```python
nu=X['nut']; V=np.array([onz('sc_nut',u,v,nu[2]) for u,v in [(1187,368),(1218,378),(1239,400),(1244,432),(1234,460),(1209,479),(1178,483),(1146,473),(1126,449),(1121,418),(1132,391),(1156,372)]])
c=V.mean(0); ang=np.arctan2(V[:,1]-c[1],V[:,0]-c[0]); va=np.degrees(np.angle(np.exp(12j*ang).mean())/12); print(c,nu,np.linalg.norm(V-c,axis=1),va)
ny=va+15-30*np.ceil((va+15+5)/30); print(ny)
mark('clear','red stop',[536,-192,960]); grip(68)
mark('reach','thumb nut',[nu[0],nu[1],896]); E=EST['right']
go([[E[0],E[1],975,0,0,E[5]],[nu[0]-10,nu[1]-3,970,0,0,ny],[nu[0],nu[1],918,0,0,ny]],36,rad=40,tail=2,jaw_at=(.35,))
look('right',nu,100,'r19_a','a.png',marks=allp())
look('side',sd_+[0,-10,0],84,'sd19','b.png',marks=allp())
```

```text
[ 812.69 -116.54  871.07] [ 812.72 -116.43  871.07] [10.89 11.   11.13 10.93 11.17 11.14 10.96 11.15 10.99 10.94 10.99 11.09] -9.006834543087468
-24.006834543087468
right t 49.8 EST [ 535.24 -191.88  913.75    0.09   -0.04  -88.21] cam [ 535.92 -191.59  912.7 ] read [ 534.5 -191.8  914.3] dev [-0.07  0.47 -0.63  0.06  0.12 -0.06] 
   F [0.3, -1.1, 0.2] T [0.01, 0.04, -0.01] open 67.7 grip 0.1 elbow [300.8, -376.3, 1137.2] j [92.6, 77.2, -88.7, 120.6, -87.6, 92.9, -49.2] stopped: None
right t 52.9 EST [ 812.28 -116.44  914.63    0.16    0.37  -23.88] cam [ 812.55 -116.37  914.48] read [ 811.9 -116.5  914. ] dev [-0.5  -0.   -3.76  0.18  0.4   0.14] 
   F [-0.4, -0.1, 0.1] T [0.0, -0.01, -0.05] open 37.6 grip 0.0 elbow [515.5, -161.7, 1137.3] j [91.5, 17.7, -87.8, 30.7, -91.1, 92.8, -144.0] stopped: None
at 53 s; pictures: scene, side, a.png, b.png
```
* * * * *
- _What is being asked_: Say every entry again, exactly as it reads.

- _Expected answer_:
```python
nu=X['nut']; V=np.array([onz('sc_nut',u,v,nu[2]) for u,v in [(1187,368),(1218,378),(1239,400),(1244,432),(1234,460),(1209,479),(1178,483),(1146,473),(1126,449),(1121,418),(1132,391),(1156,372)]])
c=V.mean(0); ang=np.arctan2(V[:,1]-c[1],V[:,0]-c[0]); va=np.degrees(np.angle(np.exp(12j*ang).mean())/12); print(c,nu,np.linalg.norm(V-c,axis=1),va)
ny=va+15-30*np.ceil((va+15+5)/30); print(ny)
mark('clear','red stop',[536,-192,960]); grip(68)
mark('reach','thumb nut',[nu[0],nu[1],896]); E=EST['right']
go([[E[0],E[1],975,0,0,E[5]],[nu[0]-10,nu[1]-3,970,0,0,ny],[nu[0],nu[1],918,0,0,ny]],36,rad=40,tail=2,jaw_at=(.35,))
look('right',nu,100,'r19_a','a.png',marks=allp())
look('side',sd_+[0,-10,0],84,'sd19','b.png',marks=allp())
```

```text
[ 812.69 -116.54  871.07] [ 812.72 -116.43  871.07] [10.89 11.   11.13 10.93 11.17 11.14 10.96 11.15 10.99 10.94 10.99 11.09] -9.006834543087468
-24.006834543087468
right t 49.8 EST [ 535.24 -191.88  913.75    0.09   -0.04  -88.21] cam [ 535.92 -191.59  912.7 ] read [ 534.5 -191.8  914.3] dev [-0.07  0.47 -0.63  0.06  0.12 -0.06] 
   F [0.3, -1.1, 0.2] T [0.01, 0.04, -0.01] open 67.7 grip 0.1 elbow [300.8, -376.3, 1137.2] j [92.6, 77.2, -88.7, 120.6, -87.6, 92.9, -49.2] stopped: None
right t 52.9 EST [ 812.28 -116.44  914.63    0.16    0.37  -23.88] cam [ 812.55 -116.37  914.48] read [ 811.9 -116.5  914. ] dev [-0.5  -0.   -3.76  0.18  0.4   0.14] 
   F [-0.4, -0.1, 0.1] T [0.0, -0.01, -0.05] open 37.6 grip 0.0 elbow [515.5, -161.7, 1137.3] j [91.5, 17.7, -87.8, 30.7, -91.1, 92.8, -144.0] stopped: None
at 53 s; pictures: scene, side, a.png, b.png
```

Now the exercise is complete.